Tag: crisis

What do you do “out of hours”?

I really needed crisis support on Friday but didn’t get it. After therapy group I was spiraling down and out of control, then a number of bad events came snowballing, knocking me further down. I had a brief conversation with the duty line at the hospital and was supposed to get to speak to them again later in the afternoon but they didn’t have time. I was in pieces, cut and was on the edge of the very dangerous place I cannot take a single step more and decide to end it. Thanks be to God I didn’t but I took a higher dose of my tablets than I should to knock me out and stop the hurt (not really an overdose as it wasn’t over the maximum dose of anything, but I took more than I’m prescribed and everything together).

I’ve been fighting through this weekend as I’m working. What I want is numb, stay at home, stay under a blanket, no more feeling, no more thinking, no more hallucinations, no more noise in my head, never have to speak again, never do more harm, someone to hold me, to go to the dissociated place, forget everything I have to fight through and just stop and be allowed to need it to be no more, stop, sleep.

What do you do when you feel this and you can’t get help? It’s the weekend and/or evening. I couldn’t get help from the hospital on Friday. There will be nobody available until Monday and who knows if they will have time then to see or call me.

I could go to A&E but I wasn’t sure what they’d do, and it’s not really an emergency and there isn’t an instant solution. I need more help day to day. I could call 111 the NHS out of hours line, but they tend to tell you to go to A&E if you admit to self harming or being suicidal. They’d probably take my tablets away too. When I’ve been put in touch with a community crisis team before I’ve actually found it really unhelpful. They did not (in my uneducated opinion) understand BPD. What they said piled on the guilt and made me closer to ending my life and they were determined to show me I didn’t need (or deserve,  I feel) any help and Iwasn’t genuine. If i got that right now I would go through with ending it.

Part of the problem needing help out of hours is having to try to explain your whole story – trauma, abuse,  flashbacks, hallucinations, voices, BPD, hurt, fear, desperation and needing to end it – to someone who doesn’t know you or the therapy you’re having. It’s too frightening to do and the cost of being misunderstood too great.

I promised a friend that if it got to the worst I’d go to A&E before I did anything. I would,  I’d keep that promise.  I made it only because she would be more worried about me and stressed if she thought I wouldn’t. I would go at that point, out of honesty to her. Even though having reached that point I’d not want to be stopped.

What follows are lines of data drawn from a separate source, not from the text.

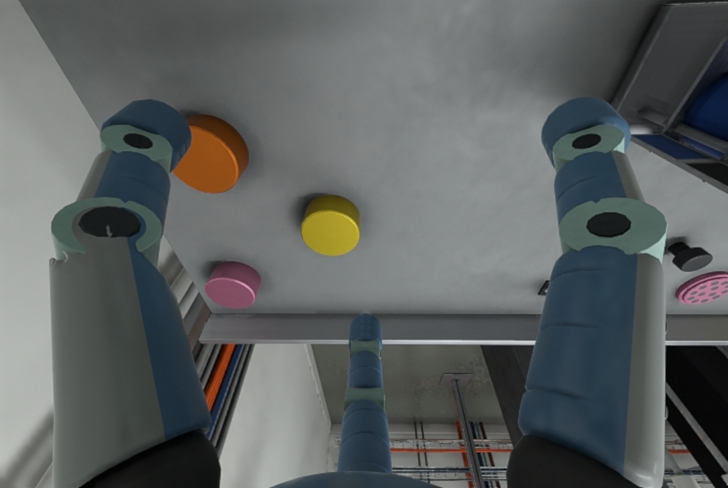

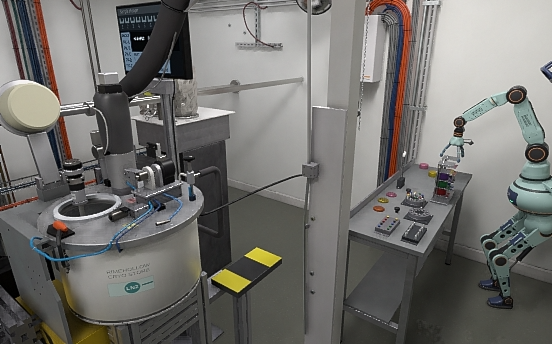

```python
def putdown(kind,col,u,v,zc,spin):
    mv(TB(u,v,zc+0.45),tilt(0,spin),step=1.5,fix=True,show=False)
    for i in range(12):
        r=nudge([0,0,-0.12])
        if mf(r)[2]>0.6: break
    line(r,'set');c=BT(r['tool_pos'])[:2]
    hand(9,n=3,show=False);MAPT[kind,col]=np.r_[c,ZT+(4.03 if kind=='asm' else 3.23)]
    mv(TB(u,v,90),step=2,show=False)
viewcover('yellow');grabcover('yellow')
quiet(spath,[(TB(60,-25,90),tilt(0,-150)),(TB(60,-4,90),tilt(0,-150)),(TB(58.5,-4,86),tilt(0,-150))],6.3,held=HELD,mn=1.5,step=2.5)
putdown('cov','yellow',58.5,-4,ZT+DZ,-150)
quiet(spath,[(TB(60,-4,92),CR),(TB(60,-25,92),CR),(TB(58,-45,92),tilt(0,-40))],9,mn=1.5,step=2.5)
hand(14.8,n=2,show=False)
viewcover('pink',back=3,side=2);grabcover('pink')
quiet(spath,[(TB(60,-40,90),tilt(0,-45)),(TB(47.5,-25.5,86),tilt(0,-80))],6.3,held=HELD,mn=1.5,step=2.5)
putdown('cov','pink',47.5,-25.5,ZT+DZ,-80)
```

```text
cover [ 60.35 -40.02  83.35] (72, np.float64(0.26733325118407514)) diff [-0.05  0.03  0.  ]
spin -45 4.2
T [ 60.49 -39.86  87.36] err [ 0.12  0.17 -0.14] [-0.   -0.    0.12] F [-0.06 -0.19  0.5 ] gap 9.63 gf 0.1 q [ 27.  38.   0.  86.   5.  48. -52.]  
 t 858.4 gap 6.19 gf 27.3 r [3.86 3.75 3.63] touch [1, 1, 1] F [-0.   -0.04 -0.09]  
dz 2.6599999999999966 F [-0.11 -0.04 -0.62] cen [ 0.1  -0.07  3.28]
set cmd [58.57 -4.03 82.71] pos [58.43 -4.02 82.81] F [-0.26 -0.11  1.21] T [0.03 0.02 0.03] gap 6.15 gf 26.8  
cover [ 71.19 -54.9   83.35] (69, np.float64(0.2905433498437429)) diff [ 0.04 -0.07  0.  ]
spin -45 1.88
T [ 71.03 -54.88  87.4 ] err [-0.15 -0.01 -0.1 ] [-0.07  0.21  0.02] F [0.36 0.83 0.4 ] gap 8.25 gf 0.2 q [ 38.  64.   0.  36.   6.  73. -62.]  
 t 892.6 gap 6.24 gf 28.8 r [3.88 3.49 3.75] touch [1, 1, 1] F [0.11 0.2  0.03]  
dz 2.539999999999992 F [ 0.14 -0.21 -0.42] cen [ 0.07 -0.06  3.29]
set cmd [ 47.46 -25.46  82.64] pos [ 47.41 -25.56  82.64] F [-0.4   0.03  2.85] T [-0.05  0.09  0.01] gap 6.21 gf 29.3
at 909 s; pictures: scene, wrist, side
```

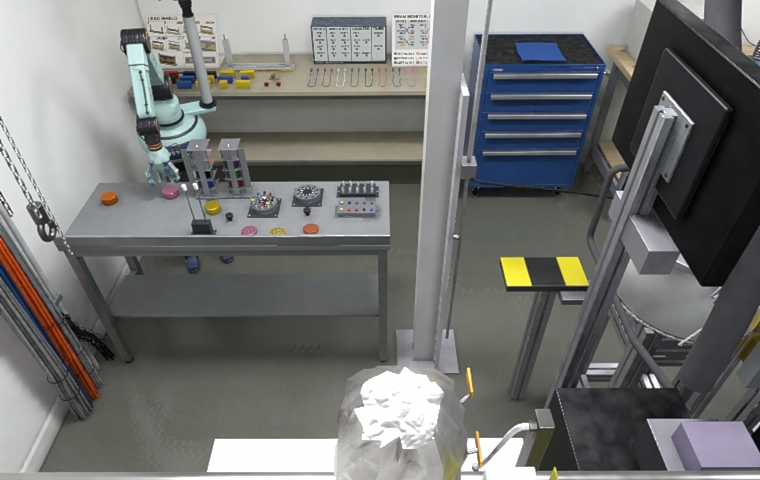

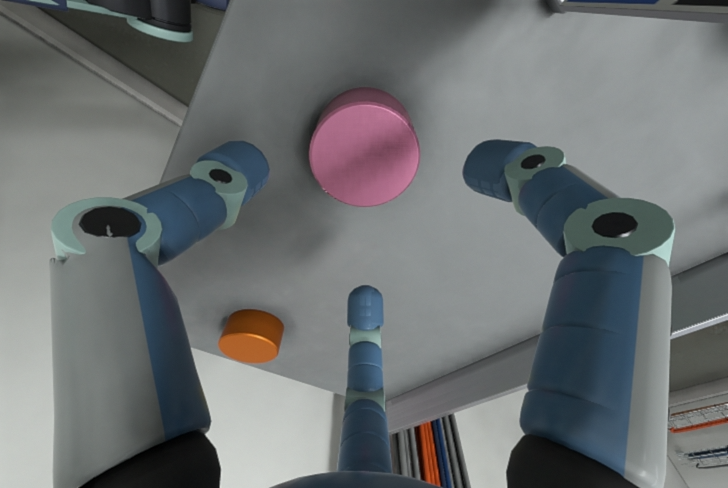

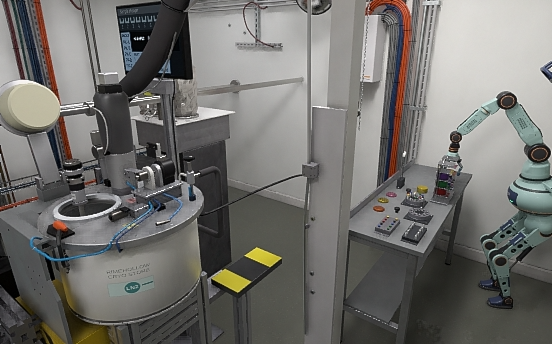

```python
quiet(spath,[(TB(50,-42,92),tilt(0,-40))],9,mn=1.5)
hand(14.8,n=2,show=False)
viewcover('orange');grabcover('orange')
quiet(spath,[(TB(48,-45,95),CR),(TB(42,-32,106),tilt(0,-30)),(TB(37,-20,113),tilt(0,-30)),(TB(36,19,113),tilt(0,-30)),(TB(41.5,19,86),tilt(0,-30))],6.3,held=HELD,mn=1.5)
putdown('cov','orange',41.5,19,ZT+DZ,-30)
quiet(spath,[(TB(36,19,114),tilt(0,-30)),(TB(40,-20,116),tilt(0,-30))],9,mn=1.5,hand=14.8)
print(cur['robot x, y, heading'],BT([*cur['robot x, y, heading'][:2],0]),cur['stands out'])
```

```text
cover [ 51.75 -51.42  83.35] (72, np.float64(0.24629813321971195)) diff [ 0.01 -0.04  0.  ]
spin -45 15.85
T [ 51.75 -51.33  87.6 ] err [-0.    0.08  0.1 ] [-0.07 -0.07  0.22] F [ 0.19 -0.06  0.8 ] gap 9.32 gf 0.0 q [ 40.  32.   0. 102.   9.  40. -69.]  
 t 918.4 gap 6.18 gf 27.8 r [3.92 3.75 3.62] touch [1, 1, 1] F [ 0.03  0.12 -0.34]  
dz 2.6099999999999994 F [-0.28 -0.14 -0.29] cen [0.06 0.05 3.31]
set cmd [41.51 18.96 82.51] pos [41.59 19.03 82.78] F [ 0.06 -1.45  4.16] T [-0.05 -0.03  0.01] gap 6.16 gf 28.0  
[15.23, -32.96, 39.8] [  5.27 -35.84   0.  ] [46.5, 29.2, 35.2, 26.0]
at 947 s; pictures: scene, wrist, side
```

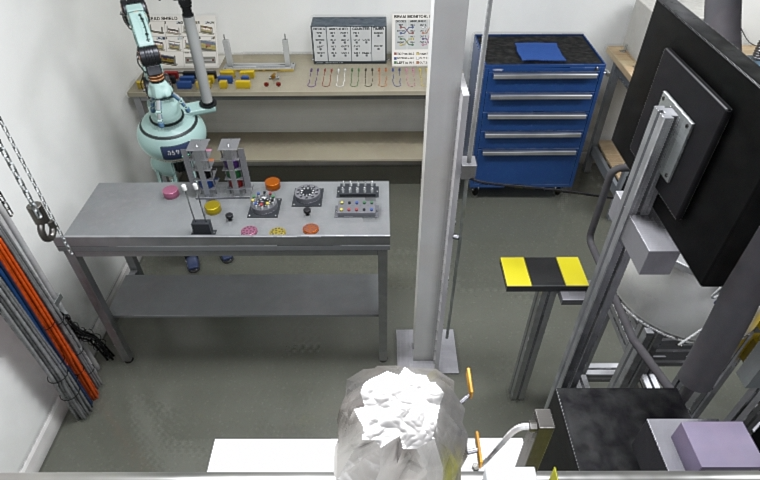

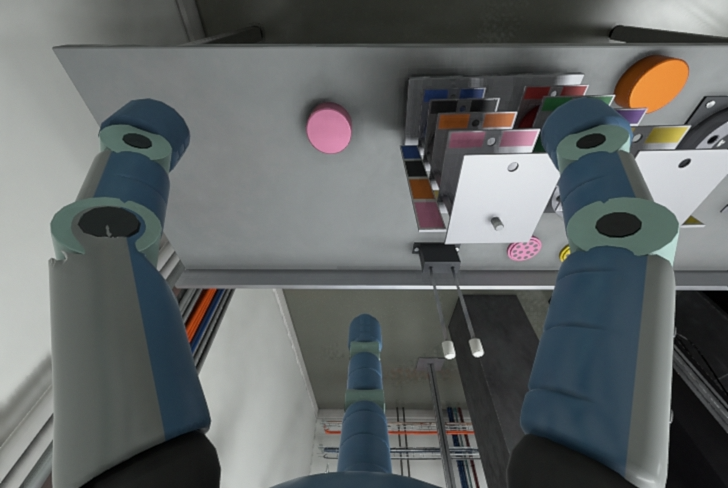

What do you do when you need support out of hours and can’t see your GP or your usual clinic / hospital team? I’d be interested to know what others do.

I know a lot of it may involve other coping strategies not going to someone else for help. But what about when it’s bad enough they don’t work?

Ginny xx

Walking this Borderland #2: Grounding

Please read Walking…#1: Introduction before this or any other post in this Series. Thank you.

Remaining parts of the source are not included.